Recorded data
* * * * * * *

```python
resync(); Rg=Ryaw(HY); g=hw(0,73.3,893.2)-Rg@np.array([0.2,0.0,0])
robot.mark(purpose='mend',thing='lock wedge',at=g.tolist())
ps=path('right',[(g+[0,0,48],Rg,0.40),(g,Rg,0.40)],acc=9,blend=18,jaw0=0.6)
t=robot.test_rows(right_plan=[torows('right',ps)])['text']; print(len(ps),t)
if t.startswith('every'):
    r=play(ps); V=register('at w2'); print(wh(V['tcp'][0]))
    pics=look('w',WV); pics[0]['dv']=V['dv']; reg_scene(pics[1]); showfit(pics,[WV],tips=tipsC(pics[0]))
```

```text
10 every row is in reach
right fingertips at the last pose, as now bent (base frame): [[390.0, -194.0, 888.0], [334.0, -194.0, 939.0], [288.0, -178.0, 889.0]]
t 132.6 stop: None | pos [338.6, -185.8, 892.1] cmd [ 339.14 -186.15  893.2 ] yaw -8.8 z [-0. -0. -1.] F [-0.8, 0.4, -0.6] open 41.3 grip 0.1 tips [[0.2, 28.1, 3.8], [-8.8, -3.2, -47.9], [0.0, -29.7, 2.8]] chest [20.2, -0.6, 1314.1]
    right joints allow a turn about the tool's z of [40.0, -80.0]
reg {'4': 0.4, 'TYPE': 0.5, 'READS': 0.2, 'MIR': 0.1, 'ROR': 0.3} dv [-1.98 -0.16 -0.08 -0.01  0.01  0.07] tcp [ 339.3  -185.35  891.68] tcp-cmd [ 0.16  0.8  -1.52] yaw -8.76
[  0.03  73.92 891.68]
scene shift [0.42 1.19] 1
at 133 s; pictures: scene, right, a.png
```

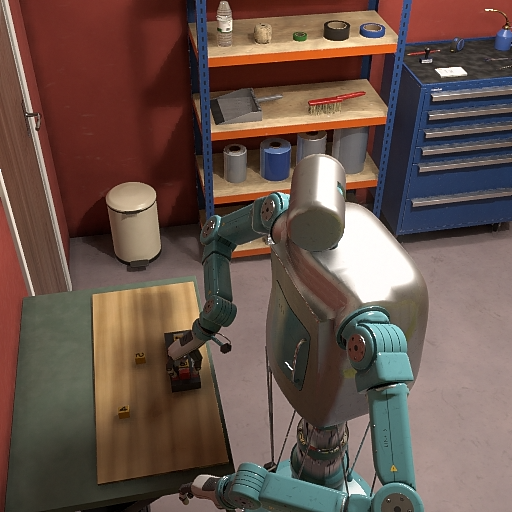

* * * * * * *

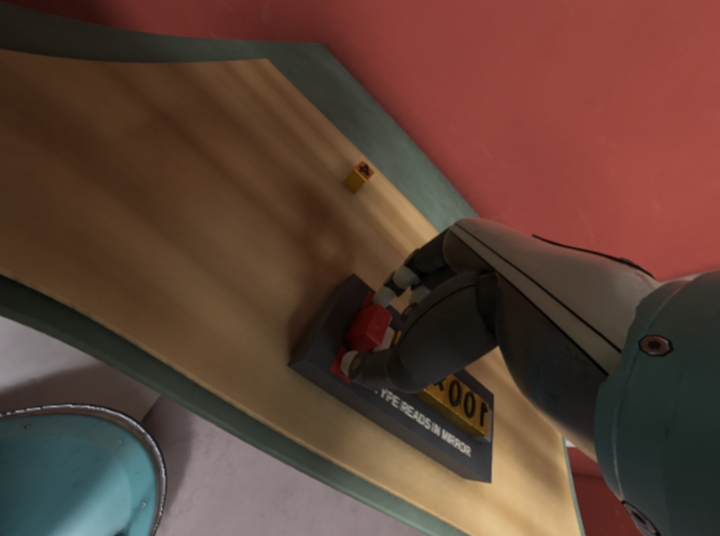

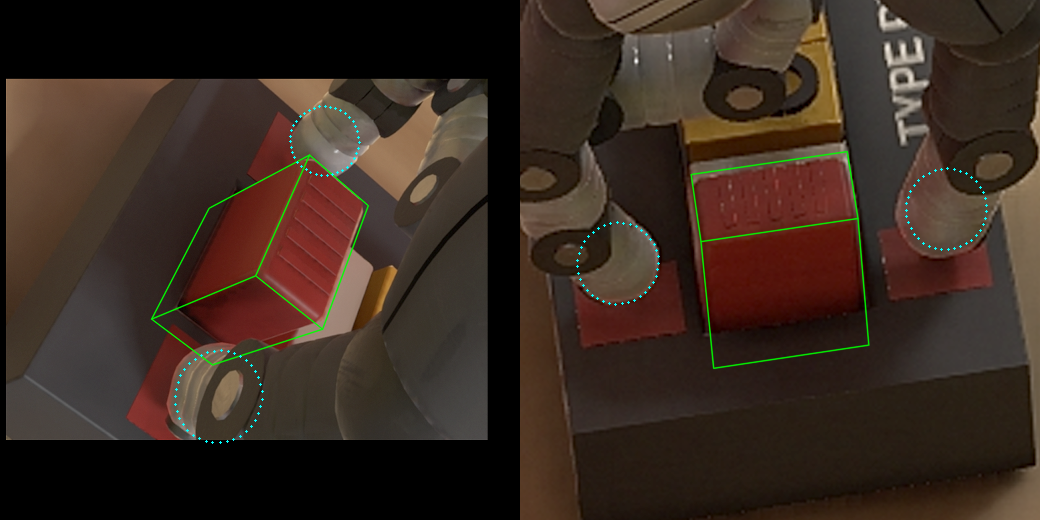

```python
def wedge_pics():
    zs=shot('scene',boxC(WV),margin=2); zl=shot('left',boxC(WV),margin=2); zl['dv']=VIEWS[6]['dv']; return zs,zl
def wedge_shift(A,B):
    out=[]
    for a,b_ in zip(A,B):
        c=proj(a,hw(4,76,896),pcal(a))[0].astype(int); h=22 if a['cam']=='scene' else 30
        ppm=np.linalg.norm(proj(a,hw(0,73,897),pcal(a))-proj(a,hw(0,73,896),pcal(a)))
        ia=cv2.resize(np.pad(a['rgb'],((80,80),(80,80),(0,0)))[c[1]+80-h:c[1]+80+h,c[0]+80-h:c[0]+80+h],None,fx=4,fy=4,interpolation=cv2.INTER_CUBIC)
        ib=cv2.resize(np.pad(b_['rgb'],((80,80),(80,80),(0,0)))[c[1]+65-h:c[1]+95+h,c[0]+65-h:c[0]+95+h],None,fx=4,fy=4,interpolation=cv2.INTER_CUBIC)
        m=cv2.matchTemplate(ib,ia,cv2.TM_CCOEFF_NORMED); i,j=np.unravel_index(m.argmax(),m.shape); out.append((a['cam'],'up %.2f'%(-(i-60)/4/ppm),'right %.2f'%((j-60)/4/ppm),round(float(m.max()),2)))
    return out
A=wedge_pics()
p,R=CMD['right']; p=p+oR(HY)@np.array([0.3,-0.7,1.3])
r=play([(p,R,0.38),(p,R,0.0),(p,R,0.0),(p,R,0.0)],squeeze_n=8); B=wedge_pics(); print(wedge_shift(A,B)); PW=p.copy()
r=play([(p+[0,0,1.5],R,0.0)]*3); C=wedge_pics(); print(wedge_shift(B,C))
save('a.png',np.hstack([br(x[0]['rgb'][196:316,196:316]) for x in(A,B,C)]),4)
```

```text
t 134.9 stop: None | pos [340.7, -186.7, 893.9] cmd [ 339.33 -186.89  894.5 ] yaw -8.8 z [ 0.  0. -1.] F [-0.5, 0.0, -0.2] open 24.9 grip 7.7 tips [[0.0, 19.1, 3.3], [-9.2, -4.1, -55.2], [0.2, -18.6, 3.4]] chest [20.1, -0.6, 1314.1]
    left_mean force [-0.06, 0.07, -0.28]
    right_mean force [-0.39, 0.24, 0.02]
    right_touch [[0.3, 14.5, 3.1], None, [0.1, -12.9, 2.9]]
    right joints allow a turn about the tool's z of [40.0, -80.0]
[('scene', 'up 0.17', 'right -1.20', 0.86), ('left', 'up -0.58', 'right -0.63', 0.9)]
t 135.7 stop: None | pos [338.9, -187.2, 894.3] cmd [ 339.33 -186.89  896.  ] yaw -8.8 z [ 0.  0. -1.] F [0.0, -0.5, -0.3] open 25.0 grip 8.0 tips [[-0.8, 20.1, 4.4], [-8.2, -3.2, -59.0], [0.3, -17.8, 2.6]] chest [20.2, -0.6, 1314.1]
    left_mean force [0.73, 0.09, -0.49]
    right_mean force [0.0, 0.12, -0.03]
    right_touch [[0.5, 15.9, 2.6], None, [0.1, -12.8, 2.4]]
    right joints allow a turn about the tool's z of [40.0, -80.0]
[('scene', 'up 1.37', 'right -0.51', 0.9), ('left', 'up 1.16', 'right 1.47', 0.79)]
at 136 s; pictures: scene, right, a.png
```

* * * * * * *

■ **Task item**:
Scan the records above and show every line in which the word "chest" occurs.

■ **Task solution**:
t 132.6 stop: None | pos [338.6, -185.8, 892.1] cmd [ 339.14 -186.15  893.2 ] yaw -8.8 z [-0. -0. -1.] F [-0.8, 0.4, -0.6] open 41.3 grip 0.1 tips [[0.2, 28.1, 3.8], [-8.8, -3.2, -47.9], [0.0, -29.7, 2.8]] chest [20.2, -0.6, 1314.1]
t 134.9 stop: None | pos [340.7, -186.7, 893.9] cmd [ 339.33 -186.89  894.5 ] yaw -8.8 z [ 0.  0. -1.] F [-0.5, 0.0, -0.2] open 24.9 grip 7.7 tips [[0.0, 19.1, 3.3], [-9.2, -4.1, -55.2], [0.2, -18.6, 3.4]] chest [20.1, -0.6, 1314.1]
t 135.7 stop: None | pos [338.9, -187.2, 894.3] cmd [ 339.33 -186.89  896.  ] yaw -8.8 z [ 0.  0. -1.] F [0.0, -0.5, -0.3] open 25.0 grip 8.0 tips [[-0.8, 20.1, 4.4], [-8.2, -3.2, -59.0], [0.3, -17.8, 2.6]] chest [20.2, -0.6, 1314.1]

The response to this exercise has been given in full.